Crianças em atividade na escola. Créditos: Divulgação

Para facilitar a compreensão por parte dos estudantes, a diretora conta que a equipe escolar lançou mão de exemplos bastante práticos do dia a dia, por exemplo, quando as próprias crianças colocavam as suas regras e precisavam cumpri-las, prevendo uma convivência pacífica. “Usamos o exemplo de quando fomos ao Guarujá para uma pesquisa de campo. Lá, elas frequentaram outros espaços, como a praia e restaurantes, conviveram com outras pessoas, como salva vidas e garçons, e tiveram que lidar com os desejos variados do próprio grupo, já que enquanto algumas delas queriam entrar no mar, outras não queriam”.

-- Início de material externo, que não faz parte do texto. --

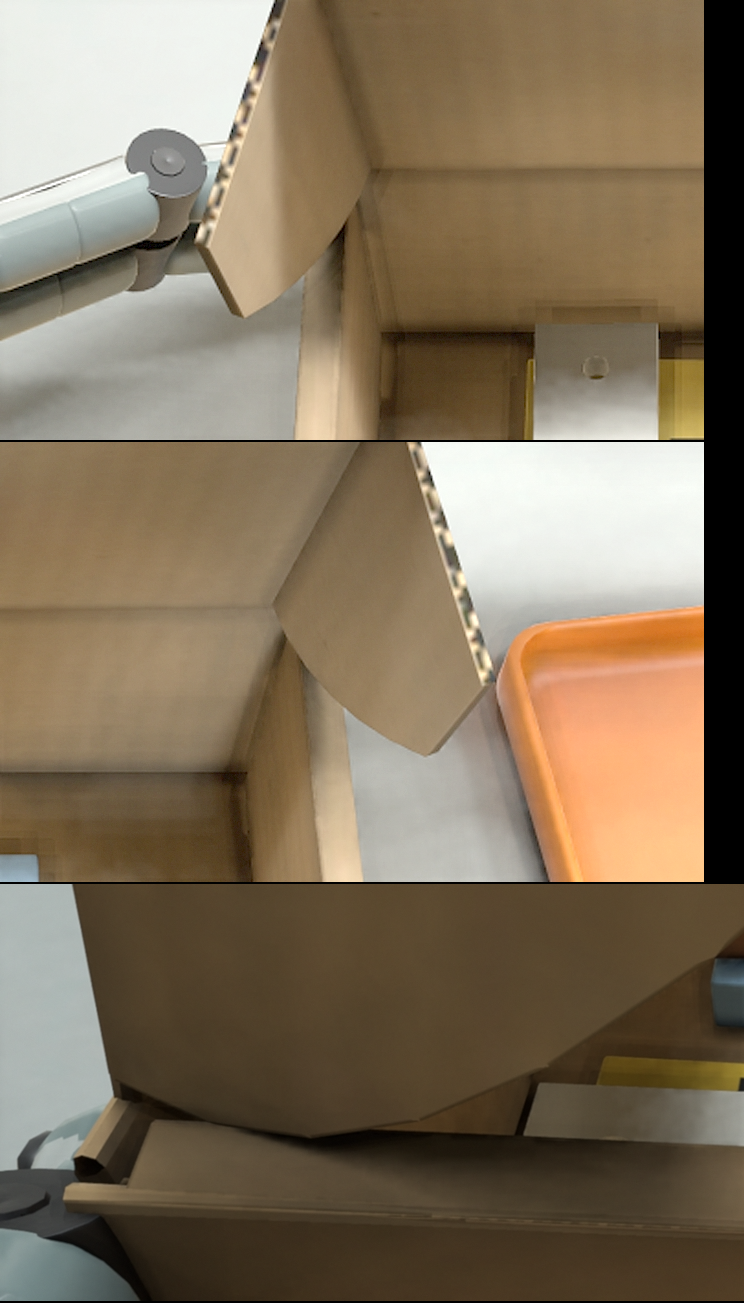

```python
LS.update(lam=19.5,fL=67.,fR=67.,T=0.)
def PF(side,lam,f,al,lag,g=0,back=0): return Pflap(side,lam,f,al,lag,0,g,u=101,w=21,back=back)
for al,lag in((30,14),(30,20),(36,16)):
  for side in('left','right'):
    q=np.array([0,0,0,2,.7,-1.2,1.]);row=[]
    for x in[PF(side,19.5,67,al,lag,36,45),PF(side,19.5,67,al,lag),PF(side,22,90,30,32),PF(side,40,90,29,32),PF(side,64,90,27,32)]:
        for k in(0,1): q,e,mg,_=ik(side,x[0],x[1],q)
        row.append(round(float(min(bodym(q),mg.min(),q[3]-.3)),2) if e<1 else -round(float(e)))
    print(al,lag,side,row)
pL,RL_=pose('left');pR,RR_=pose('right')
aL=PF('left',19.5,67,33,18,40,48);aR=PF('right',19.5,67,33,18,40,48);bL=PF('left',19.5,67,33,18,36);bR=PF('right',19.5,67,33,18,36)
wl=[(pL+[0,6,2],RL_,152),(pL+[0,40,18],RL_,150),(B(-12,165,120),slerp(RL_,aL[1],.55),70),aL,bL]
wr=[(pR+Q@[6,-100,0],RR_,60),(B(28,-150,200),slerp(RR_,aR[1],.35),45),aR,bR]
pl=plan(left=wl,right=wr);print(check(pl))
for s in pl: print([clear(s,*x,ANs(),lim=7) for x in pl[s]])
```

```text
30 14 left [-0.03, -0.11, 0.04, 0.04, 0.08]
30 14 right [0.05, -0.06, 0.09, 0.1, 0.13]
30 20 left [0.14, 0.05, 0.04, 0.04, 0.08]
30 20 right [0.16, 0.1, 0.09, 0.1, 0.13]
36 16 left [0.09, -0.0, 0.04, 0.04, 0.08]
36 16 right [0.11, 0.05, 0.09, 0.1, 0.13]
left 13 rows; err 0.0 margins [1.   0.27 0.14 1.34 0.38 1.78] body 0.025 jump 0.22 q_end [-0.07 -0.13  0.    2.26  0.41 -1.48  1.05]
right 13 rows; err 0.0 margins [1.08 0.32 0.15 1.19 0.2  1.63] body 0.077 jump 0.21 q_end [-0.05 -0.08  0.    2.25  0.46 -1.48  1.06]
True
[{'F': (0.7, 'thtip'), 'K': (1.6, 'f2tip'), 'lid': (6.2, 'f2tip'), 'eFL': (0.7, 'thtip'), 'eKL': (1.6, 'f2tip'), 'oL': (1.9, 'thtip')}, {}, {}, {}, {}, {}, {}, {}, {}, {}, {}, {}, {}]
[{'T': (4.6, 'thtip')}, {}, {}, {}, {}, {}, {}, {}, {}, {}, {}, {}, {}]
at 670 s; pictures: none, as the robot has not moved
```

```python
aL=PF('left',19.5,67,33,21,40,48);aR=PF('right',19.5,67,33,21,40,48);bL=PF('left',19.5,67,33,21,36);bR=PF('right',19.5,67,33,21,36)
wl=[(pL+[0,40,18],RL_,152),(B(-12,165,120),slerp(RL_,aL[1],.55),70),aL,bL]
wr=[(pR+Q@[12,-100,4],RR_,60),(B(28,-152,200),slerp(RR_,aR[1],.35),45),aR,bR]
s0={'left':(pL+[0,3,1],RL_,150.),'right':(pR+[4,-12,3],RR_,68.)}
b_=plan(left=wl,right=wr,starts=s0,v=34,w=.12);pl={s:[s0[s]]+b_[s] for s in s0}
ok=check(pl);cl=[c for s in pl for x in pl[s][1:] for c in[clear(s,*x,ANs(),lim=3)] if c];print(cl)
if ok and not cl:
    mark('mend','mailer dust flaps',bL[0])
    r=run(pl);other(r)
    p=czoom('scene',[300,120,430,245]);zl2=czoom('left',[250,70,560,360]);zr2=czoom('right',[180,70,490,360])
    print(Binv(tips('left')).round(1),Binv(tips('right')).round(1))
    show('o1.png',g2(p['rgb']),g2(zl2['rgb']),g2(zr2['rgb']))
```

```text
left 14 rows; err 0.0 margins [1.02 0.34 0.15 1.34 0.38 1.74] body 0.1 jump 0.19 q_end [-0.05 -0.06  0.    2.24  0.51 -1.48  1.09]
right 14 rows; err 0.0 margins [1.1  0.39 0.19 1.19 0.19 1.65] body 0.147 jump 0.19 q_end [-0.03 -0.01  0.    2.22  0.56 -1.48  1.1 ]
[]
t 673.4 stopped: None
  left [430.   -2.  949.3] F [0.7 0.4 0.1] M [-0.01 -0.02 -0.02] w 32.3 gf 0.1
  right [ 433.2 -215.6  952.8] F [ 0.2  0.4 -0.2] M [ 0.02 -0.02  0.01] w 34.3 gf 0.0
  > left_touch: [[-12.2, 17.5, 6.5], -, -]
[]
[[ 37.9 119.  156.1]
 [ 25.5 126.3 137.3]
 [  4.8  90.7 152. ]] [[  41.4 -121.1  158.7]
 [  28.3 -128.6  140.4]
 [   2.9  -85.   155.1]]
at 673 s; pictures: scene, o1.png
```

Georgya conta que quando questionadas sobre a relação deste evento específico com os demais que vêm acontecendo pelo Brasil e pelo mundo, as crianças conseguiram assimilar questões como a “importância do respeito às diferenças, à natureza, à religião e aos interesses de diversos grupos”.

“Reforcei com eles que na escola não vivíamos nada parecido porque conversávamos sobre os nossos conflitos e que isso era uma forma de nos avaliarmos a nós mesmos e também ao outro, percebendo as habilidades e pontos fracos de cada um e o que é importante para nós e para o próximo”, evidencia a diretora.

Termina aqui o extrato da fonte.